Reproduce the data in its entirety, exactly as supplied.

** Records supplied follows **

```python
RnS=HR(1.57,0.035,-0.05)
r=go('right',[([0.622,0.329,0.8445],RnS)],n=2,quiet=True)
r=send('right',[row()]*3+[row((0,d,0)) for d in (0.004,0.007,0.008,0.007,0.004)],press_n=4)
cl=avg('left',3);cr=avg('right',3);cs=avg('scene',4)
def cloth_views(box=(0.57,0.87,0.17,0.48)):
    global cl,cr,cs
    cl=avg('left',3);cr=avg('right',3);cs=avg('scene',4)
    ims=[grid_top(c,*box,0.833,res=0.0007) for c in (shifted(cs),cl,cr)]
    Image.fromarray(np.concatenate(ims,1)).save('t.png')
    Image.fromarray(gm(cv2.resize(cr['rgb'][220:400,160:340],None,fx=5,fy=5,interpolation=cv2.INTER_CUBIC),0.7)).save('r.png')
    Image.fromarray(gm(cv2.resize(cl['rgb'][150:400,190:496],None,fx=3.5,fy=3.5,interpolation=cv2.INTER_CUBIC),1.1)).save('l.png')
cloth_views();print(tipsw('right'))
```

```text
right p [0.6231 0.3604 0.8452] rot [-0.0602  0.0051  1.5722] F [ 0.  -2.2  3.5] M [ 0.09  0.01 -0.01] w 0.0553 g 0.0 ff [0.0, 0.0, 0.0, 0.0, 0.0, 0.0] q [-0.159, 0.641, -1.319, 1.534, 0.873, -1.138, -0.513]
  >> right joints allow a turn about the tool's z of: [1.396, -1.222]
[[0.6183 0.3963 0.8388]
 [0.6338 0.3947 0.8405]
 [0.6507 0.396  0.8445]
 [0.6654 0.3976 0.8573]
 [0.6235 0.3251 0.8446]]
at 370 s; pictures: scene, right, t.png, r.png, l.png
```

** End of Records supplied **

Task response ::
```python
RnS=HR(1.57,0.035,-0.05)
r=go('right',[([0.622,0.329,0.8445],RnS)],n=2,quiet=True)
r=send('right',[row()]*3+[row((0,d,0)) for d in (0.004,0.007,0.008,0.007,0.004)],press_n=4)
cl=avg('left',3);cr=avg('right',3);cs=avg('scene',4)
def cloth_views(box=(0.57,0.87,0.17,0.48)):
    global cl,cr,cs
    cl=avg('left',3);cr=avg('right',3);cs=avg('scene',4)
    ims=[grid_top(c,*box,0.833,res=0.0007) for c in (shifted(cs),cl,cr)]
    Image.fromarray(np.concatenate(ims,1)).save('t.png')
    Image.fromarray(gm(cv2.resize(cr['rgb'][220:400,160:340],None,fx=5,fy=5,interpolation=cv2.INTER_CUBIC),0.7)).save('r.png')
    Image.fromarray(gm(cv2.resize(cl['rgb'][150:400,190:496],None,fx=3.5,fy=3.5,interpolation=cv2.INTER_CUBIC),1.1)).save('l.png')
cloth_views();print(tipsw('right'))
```

```text
right p [0.6231 0.3604 0.8452] rot [-0.0602  0.0051  1.5722] F [ 0.  -2.2  3.5] M [ 0.09  0.01 -0.01] w 0.0553 g 0.0 ff [0.0, 0.0, 0.0, 0.0, 0.0, 0.0] q [-0.159, 0.641, -1.319, 1.534, 0.873, -1.138, -0.513]
  >> right joints allow a turn about the tool's z of: [1.396, -1.222]
[[0.6183 0.3963 0.8388]
 [0.6338 0.3947 0.8405]
 [0.6507 0.396  0.8445]
 [0.6654 0.3976 0.8573]
 [0.6235 0.3251 0.8446]]
at 370 s; pictures: scene, right, t.png, r.png, l.png
```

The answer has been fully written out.